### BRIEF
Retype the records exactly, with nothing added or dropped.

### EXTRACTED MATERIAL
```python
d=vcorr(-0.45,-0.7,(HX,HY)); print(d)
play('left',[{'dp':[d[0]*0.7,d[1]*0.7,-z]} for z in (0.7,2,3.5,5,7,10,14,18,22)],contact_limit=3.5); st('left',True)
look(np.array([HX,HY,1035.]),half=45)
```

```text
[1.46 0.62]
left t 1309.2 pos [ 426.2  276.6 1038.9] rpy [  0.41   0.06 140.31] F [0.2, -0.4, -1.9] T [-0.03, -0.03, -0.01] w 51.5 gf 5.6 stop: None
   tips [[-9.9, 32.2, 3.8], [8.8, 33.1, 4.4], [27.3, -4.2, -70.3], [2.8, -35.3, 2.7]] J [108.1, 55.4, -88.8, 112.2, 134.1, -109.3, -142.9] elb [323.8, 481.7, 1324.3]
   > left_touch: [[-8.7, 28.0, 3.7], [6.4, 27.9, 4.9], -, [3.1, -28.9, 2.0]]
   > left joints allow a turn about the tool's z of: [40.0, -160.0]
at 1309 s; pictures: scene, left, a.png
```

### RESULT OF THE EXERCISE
```python
d=vcorr(-0.45,-0.7,(HX,HY)); print(d)
play('left',[{'dp':[d[0]*0.7,d[1]*0.7,-z]} for z in (0.7,2,3.5,5,7,10,14,18,22)],contact_limit=3.5); st('left',True)
look(np.array([HX,HY,1035.]),half=45)
```

```text
[1.46 0.62]
left t 1309.2 pos [ 426.2  276.6 1038.9] rpy [  0.41   0.06 140.31] F [0.2, -0.4, -1.9] T [-0.03, -0.03, -0.01] w 51.5 gf 5.6 stop: None
   tips [[-9.9, 32.2, 3.8], [8.8, 33.1, 4.4], [27.3, -4.2, -70.3], [2.8, -35.3, 2.7]] J [108.1, 55.4, -88.8, 112.2, 134.1, -109.3, -142.9] elb [323.8, 481.7, 1324.3]
   > left_touch: [[-8.7, 28.0, 3.7], [6.4, 27.9, 4.9], -, [3.1, -28.9, 2.0]]
   > left joints allow a turn about the tool's z of: [40.0, -160.0]
at 1309 s; pictures: scene, left, a.png
```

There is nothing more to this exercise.